紫河默不作声地看着崇辉君,若是放在从前,或许他还会相信天帝看在与崇辉君伯侄情分上,能饶过崇辉君一命,但今日斩仙台上发生的事则彻底打消了他的念头,天帝端坐断极亭内说出“行刑”二字之时,语气中并没有半分的不舍和隐忍,足可以见他对崇辉君到底留有几分顾念,就像魔尊说的那样,如果崇辉君回到天庭,等待他的会是什么局面也可想而知。
魔尊看出了紫河的动摇,微微笑了一下:“冯临,既然是小情人见面,那我们也不要不识趣地留在这里了,走,跟我去院子里,我们各司其职,你去浇菜松土拔草除虫,我在一旁喝茶。”
“是,属下领命。”冯临跟在魔尊身后走出了内室,只留下了紫河与昏睡的崇辉君独处。
紫河缓步走到床沿边坐了下来,怔怔地看着崇辉君的面容,片刻后又将视线缓缓下移,挪到了崇辉君那只受了伤的左手上,鲜红色的皮肉中露出斑点白骨,叫紫河不自觉地伸手触摸了一下那伤处。
崇辉君像是感知到了痛楚一般,忽然颤抖了一下,脸色瞬间白如薄纸,眉心也猛的蹙了起来,紫河慌忙缩回了手,连大气也不敢出一声,眼见着崇辉君的脸上渐渐有了血色,眉头也些微舒展开来,紫河才暗暗舒了一口气。

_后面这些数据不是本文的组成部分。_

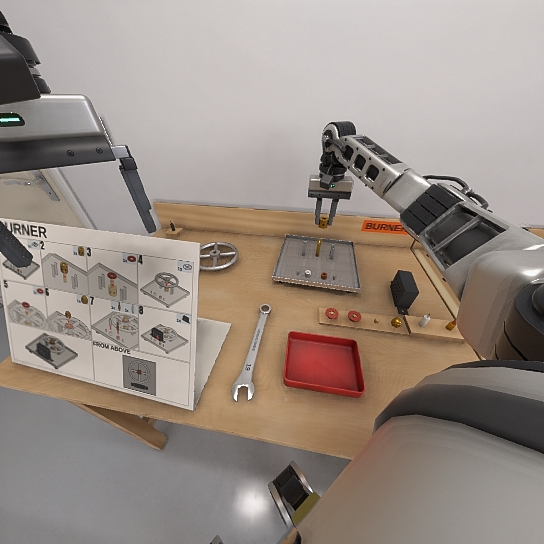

屋内一片静默,不知过了多久,紫河又探出手,徐徐停在了崇辉君左手上方一寸高的位置,接着一道淡紫色的光芒从他的指尖缓缓流淌而出,尽数泻在了左手的伤口处,不消片刻,那只伤痕累累的左手,以肉眼可见的速度长出了新的皮肉,很快便将白骨包裹了起来,几乎是眨眼间的工夫,崇辉君的那只左手便又恢复成了从前骨节修长,骨肉匀称的模样了。
做完这一切后,紫河将崇辉君身上的被子重新掩好,接着起身朝屋外走去。
院中,冯临正在给菜圃拔草,魔尊正坐在石凳上悠哉游哉地喝茶,转头见紫河出来了,这才站起了身,还不忘用拳头捶捶自己的腰:“紫河真人总算是出来了,可累死我了。”
紫河瞥了他一眼,眼中写满了“不要脸”三个字:“魔尊难道不是一直在这坐着喝茶吗?有什么好叫苦的?”
魔尊望天叹了口气:“紫河真人别看冯临好像挺勤快的样子,其实他从前也是十指不沾阳春水,这些活做得还不如我呢,我虽然是坐着喝茶,但要时时刻刻提醒他该怎么做,着实不容易啊!”